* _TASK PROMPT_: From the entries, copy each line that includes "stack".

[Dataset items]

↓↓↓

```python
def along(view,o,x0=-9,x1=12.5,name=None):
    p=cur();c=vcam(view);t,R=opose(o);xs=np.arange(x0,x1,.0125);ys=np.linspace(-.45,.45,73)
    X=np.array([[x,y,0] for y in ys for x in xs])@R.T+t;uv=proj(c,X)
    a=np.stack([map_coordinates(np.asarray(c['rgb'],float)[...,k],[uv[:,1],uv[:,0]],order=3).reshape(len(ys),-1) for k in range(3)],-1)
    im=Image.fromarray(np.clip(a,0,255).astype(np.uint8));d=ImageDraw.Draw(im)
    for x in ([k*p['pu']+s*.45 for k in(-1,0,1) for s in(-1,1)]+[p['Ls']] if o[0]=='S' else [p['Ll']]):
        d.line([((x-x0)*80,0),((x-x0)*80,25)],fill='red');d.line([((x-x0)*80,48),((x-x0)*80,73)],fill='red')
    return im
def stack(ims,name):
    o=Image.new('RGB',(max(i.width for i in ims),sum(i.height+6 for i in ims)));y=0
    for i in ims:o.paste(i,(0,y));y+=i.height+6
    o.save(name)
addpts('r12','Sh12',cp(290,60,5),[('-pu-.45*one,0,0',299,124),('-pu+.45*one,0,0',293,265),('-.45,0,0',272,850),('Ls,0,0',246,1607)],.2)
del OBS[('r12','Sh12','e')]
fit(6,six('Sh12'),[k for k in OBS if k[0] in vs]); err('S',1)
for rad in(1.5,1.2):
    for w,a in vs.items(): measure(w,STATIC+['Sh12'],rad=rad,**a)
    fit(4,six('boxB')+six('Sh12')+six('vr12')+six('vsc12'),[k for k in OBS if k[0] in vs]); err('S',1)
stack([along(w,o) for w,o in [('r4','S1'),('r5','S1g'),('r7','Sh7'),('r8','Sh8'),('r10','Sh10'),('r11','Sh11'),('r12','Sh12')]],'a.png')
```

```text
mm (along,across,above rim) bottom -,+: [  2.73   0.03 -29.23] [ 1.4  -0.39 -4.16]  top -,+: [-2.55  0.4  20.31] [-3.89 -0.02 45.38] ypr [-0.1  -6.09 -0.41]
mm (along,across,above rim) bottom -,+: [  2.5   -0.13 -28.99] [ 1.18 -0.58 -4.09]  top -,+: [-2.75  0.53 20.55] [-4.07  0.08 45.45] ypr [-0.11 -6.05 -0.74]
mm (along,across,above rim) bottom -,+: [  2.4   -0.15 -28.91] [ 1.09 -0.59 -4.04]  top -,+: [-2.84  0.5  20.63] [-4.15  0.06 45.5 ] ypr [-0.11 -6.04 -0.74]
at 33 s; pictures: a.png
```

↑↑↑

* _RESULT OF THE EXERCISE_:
    a=np.stack([map_coordinates(np.asarray(c['rgb'],float)[...,k],[uv[:,1],uv[:,0]],order=3).reshape(len(ys),-1) for k in range(3)],-1)
def stack(ims,name):
stack([along(w,o) for w,o in [('r4','S1'),('r5','S1g'),('r7','Sh7'),('r8','Sh8'),('r10','Sh10'),('r11','Sh11'),('r12','Sh12')]],'a.png')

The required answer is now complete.